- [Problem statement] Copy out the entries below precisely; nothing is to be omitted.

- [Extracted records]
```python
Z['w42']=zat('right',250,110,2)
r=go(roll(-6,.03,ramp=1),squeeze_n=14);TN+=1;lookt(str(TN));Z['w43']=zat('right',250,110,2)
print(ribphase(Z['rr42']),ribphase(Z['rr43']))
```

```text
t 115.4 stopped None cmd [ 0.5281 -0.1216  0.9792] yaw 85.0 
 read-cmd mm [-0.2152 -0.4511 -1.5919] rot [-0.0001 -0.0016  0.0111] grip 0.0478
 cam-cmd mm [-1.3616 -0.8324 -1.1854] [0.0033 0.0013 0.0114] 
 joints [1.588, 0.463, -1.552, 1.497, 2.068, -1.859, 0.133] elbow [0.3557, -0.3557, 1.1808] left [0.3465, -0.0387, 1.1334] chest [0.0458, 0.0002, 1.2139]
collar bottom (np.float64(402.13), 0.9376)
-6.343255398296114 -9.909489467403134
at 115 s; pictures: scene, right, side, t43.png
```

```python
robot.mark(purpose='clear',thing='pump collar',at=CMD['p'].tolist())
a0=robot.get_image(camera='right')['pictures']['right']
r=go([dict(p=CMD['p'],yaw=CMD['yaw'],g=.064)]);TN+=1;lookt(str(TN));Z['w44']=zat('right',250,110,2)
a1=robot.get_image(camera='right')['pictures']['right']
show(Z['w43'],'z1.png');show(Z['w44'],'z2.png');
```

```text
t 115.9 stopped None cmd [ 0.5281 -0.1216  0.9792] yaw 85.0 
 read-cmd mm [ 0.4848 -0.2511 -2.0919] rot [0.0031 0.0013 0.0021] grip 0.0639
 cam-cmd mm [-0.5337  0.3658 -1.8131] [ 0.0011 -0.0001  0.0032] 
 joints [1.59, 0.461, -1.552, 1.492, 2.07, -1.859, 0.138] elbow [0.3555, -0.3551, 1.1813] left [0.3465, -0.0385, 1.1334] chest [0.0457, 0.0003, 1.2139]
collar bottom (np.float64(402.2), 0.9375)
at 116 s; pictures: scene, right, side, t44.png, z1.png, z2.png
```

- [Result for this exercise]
```python
Z['w42']=zat('right',250,110,2)
r=go(roll(-6,.03,ramp=1),squeeze_n=14);TN+=1;lookt(str(TN));Z['w43']=zat('right',250,110,2)
print(ribphase(Z['rr42']),ribphase(Z['rr43']))
```

```text
t 115.4 stopped None cmd [ 0.5281 -0.1216  0.9792] yaw 85.0 
 read-cmd mm [-0.2152 -0.4511 -1.5919] rot [-0.0001 -0.0016  0.0111] grip 0.0478
 cam-cmd mm [-1.3616 -0.8324 -1.1854] [0.0033 0.0013 0.0114] 
 joints [1.588, 0.463, -1.552, 1.497, 2.068, -1.859, 0.133] elbow [0.3557, -0.3557, 1.1808] left [0.3465, -0.0387, 1.1334] chest [0.0458, 0.0002, 1.2139]
collar bottom (np.float64(402.13), 0.9376)
-6.343255398296114 -9.909489467403134
at 115 s; pictures: scene, right, side, t43.png
```

```python
robot.mark(purpose='clear',thing='pump collar',at=CMD['p'].tolist())
a0=robot.get_image(camera='right')['pictures']['right']
r=go([dict(p=CMD['p'],yaw=CMD['yaw'],g=.064)]);TN+=1;lookt(str(TN));Z['w44']=zat('right',250,110,2)
a1=robot.get_image(camera='right')['pictures']['right']
show(Z['w43'],'z1.png');show(Z['w44'],'z2.png');
```

```text
t 115.9 stopped None cmd [ 0.5281 -0.1216  0.9792] yaw 85.0 
 read-cmd mm [ 0.4848 -0.2511 -2.0919] rot [0.0031 0.0013 0.0021] grip 0.0639
 cam-cmd mm [-0.5337  0.3658 -1.8131] [ 0.0011 -0.0001  0.0032] 
 joints [1.59, 0.461, -1.552, 1.492, 2.07, -1.859, 0.138] elbow [0.3555, -0.3551, 1.1813] left [0.3465, -0.0385, 1.1334] chest [0.0457, 0.0003, 1.2139]
collar bottom (np.float64(402.2), 0.9375)
at 116 s; pictures: scene, right, side, t44.png, z1.png, z2.png
```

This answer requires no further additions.